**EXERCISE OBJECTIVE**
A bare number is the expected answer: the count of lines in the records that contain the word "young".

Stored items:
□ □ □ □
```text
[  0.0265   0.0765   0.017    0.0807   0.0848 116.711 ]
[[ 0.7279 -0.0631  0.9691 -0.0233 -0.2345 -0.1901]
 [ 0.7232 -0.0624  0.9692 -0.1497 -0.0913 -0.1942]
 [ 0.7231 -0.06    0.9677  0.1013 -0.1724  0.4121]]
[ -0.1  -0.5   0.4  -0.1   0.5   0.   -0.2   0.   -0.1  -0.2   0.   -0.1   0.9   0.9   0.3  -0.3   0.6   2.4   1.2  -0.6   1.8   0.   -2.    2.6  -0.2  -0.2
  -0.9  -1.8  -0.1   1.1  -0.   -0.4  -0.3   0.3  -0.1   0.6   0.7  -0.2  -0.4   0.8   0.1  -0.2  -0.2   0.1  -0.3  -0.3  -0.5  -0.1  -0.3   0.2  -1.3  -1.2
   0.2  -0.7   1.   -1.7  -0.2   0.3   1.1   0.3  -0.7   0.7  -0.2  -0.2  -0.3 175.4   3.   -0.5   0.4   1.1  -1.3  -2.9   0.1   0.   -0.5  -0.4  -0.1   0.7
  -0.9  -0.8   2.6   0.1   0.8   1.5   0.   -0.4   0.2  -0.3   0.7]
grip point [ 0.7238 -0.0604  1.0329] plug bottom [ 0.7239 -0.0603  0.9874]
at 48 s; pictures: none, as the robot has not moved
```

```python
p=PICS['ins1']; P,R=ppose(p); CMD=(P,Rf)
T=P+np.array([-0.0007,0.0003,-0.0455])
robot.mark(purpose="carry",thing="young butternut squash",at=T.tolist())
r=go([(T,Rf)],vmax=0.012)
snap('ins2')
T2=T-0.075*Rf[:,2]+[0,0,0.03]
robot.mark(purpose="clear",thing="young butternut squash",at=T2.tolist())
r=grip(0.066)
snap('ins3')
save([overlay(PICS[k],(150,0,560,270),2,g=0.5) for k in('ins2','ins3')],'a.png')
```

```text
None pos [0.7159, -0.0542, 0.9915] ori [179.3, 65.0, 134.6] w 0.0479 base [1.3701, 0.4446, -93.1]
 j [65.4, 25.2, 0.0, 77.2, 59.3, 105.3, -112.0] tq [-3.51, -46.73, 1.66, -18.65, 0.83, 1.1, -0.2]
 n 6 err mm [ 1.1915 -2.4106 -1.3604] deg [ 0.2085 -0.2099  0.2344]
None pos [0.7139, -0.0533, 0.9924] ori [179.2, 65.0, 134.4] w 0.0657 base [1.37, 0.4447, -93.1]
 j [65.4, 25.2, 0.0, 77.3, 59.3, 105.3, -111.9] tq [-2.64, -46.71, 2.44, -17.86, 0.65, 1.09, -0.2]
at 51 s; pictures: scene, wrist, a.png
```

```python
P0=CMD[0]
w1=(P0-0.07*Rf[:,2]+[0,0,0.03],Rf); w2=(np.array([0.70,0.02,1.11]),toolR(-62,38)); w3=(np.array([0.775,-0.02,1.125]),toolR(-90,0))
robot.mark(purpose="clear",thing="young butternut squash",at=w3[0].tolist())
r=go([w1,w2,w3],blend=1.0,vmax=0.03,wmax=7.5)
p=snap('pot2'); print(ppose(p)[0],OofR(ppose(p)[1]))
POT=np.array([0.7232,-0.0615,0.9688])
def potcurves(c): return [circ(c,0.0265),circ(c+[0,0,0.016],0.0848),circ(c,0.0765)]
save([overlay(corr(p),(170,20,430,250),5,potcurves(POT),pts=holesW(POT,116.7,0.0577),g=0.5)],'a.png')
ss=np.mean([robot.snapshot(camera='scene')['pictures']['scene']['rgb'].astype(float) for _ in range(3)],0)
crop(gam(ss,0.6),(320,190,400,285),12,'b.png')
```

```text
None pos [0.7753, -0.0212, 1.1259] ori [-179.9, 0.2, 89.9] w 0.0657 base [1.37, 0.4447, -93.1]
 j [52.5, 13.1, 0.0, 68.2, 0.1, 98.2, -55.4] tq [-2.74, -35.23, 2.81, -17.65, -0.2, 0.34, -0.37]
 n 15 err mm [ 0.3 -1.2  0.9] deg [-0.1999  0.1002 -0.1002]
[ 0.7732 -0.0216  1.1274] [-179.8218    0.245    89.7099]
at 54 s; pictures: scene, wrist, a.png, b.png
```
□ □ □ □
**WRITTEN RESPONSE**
3